Gosling admite que convertirse en Neil Armstrong habría sido imposible sin la ayuda de numerosos colaboradores. “Fui muy privilegiado al conocer a Janet Armstrong antes de que falleciera. También fui muy afortunado de hablar con los dos hijos de Neil, Rick y Mark, y pasar tiempo con la hermana de Neil, June, en su granja en Wapakoneta, Ohio, donde Neil nació. El Museo Armstrong del Aire y el Espacio y las instalaciones de la NASA en Cabo Cañaveral y Houston me abrieron sus puertas. También había expertos todos los días en el set para aconsejarnos sobre los detalles de cada misión que tratábamos de replicar. También tuve casi acceso constante al autor James Hansen y su libro First Man; una obra de más de 700 páginas de meticulosa investigación. Nunca he tenido tanta ayuda para investigar un papel o me había involucrado con tanta gente tan entusiasta en proveérmela”.

La fascinación de Gosling por Armstrong y los hombres que fueron sus colaboradores permeó en la producción. “Mi primer instinto al prepararme para este papel fue aprender a volar. Neil volaba antes de conducir; parecía una parte integral de su ser, así que pensé que debía empezar ahí. En cierto momento de mi entrenamiento, me pidieron forzar la nave en una autoimpuesta ‘entrada en pérdida’ y tuve un momento de lucidez. Era una terrible idea. En ese momento entendí por qué Neil estaba destinado a ser uno de los más grandiosos pilotos del mundo y por qué yo no. Como muchos otros astronautas, Neil comenzó como piloto de pruebas. Se requiere a cierto tipo de persona para meterte a consciencia en una nave que nunca ha volado y llevarla a su punto de quiebre con el único propósito de encontrar sus fallas para avanzar en nuestro conocimiento de la aeronáutica”.

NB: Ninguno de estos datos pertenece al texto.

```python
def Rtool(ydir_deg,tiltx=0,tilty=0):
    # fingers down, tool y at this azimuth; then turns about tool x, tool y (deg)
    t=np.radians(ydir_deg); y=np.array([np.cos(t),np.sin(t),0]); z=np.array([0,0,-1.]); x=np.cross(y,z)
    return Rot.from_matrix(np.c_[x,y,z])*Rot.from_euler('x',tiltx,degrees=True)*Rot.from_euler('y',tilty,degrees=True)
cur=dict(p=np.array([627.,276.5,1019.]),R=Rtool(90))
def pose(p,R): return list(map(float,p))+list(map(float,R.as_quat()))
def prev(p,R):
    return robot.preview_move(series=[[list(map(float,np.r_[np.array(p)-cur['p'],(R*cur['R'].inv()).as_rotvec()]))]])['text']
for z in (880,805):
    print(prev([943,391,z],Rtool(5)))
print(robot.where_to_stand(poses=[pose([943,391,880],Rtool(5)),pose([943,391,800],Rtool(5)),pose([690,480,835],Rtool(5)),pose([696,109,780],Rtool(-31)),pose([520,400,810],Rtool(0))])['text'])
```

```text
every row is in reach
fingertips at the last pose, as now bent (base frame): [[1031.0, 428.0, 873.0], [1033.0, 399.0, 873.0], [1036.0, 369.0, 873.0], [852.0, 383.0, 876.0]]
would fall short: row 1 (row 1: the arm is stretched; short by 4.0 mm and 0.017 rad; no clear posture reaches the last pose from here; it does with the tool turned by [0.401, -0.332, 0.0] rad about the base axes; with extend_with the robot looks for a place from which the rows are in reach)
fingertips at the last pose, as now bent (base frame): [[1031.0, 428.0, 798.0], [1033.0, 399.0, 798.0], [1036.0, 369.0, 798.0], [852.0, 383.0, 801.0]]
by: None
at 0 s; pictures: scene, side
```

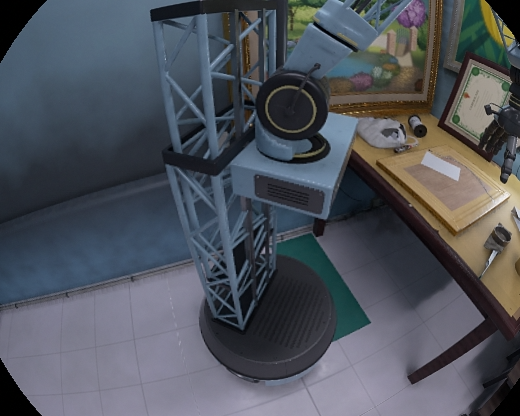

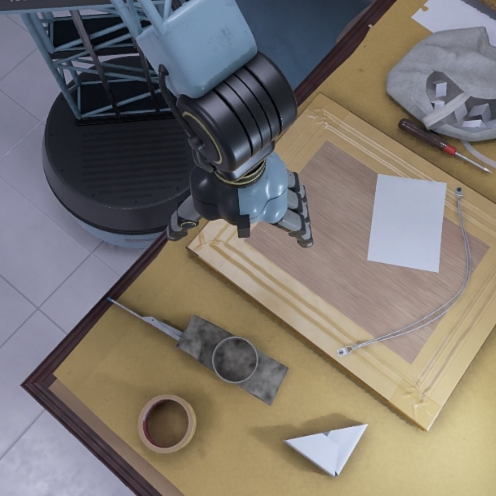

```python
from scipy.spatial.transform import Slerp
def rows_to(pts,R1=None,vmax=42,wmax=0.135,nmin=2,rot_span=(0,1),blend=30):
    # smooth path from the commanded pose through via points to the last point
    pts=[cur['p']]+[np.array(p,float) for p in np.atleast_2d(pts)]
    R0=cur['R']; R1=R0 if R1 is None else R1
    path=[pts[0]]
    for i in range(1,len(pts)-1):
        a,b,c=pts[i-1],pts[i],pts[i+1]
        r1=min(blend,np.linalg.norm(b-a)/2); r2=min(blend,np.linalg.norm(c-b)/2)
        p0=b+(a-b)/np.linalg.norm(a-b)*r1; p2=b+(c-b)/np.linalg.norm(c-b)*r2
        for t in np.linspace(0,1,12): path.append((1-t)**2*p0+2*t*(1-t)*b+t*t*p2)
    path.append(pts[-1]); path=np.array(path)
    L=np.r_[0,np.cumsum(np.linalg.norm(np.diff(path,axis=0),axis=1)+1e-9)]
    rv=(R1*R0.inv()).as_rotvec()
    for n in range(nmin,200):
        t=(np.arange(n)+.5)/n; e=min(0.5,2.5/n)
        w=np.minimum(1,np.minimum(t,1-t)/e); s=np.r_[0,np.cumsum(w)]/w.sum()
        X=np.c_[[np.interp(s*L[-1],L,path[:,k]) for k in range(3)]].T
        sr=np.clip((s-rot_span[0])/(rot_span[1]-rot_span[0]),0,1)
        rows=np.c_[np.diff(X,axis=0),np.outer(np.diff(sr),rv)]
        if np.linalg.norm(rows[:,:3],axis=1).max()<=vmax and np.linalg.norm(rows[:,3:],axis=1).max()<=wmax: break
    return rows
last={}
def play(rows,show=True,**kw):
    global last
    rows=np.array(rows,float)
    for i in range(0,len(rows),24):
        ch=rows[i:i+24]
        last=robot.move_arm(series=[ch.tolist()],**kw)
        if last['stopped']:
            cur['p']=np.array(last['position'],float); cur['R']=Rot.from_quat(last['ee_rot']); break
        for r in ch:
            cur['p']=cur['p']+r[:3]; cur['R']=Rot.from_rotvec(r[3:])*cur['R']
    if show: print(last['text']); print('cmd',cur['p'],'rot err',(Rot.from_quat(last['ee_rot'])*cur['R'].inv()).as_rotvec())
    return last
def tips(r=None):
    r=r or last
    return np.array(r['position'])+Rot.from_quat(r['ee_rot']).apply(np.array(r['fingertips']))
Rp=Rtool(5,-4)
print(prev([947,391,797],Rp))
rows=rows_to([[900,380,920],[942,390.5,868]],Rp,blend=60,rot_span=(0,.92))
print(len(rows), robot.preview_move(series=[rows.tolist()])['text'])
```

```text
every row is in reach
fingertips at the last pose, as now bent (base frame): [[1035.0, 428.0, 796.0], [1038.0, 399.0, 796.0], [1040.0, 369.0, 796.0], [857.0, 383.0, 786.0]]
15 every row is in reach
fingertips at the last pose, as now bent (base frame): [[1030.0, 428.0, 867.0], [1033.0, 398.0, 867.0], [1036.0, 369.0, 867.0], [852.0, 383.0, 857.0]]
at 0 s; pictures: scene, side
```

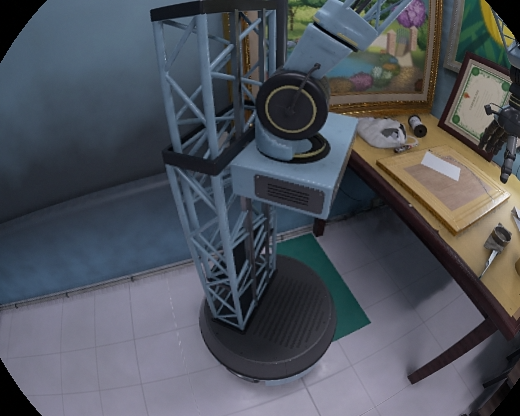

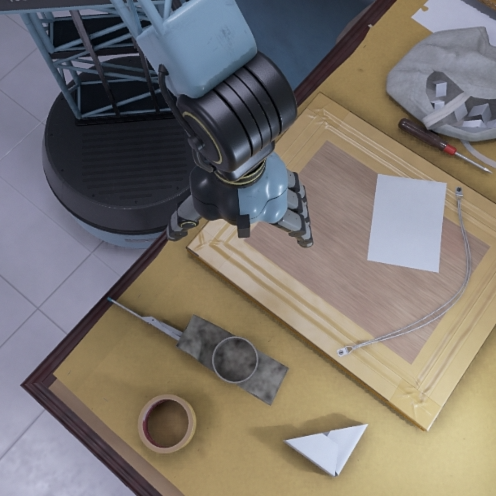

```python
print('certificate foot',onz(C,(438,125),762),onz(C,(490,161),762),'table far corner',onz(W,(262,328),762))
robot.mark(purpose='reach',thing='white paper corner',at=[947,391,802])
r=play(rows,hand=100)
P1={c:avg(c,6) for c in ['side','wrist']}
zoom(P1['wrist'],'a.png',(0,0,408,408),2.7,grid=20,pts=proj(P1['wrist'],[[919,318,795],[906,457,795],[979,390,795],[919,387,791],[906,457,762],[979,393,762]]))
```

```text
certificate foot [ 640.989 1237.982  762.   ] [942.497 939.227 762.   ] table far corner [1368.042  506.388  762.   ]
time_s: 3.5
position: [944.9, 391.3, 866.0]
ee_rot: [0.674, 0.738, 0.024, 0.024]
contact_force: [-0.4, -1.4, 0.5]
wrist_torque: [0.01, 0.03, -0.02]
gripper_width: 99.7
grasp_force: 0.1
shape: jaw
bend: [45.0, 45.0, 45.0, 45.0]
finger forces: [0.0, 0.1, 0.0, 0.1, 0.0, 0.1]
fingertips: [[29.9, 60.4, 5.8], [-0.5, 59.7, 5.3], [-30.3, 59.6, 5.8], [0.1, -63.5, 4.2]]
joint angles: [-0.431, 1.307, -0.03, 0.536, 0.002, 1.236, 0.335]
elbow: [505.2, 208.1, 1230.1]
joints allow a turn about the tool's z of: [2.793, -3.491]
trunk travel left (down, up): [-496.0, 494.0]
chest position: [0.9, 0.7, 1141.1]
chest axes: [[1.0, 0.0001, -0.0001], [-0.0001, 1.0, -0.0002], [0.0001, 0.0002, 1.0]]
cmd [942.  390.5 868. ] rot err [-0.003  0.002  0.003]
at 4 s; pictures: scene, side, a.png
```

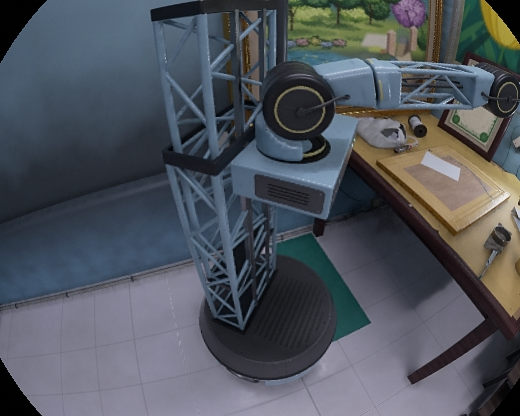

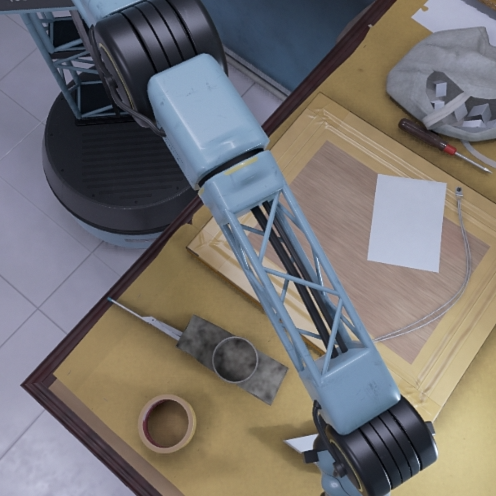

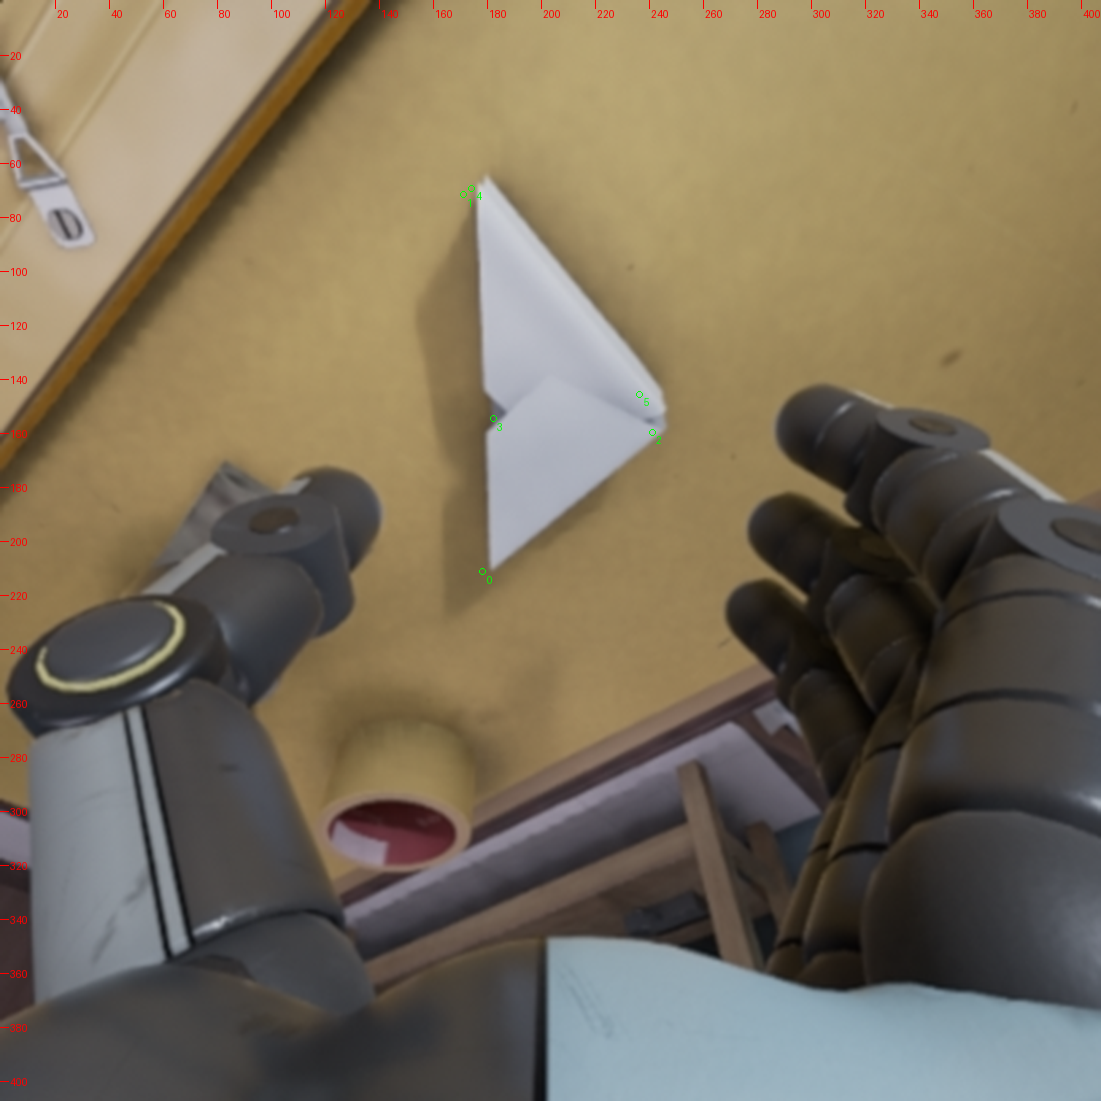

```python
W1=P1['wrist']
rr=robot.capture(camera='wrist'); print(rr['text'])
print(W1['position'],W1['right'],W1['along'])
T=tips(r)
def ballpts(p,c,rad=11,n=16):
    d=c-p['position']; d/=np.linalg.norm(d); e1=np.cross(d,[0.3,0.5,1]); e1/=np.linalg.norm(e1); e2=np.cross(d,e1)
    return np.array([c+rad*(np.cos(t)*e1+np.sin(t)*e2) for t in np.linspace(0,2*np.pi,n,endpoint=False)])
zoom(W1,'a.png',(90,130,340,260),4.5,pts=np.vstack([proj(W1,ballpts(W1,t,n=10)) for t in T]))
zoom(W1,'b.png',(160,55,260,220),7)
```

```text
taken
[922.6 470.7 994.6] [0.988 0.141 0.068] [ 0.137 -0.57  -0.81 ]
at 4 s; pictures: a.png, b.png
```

Una de las más grandes admiradoras de Gosling en el set era la actriz que interpreta a su esposa en la pantalla. “Ryan es el calor personificado” añade Claire Foy, quien interpreta a Janet Armstrong. “No tiene que esforzarse mucho en eso, no me lo parece. Es increíblemente agradable como persona y ese es el asunto con Neil. No me parece que fuera antisocial o grosero; no era convencional. No hacía lo que hacen todos, que es tratar de hacer que los demás se sientan de maravilla con ellos mismos… y si hay un silencio incómodo, intentar llenarlo. De manera innata, Ryan es bondadoso, generoso, cálido y genuino… es lo que trae por naturaleza”.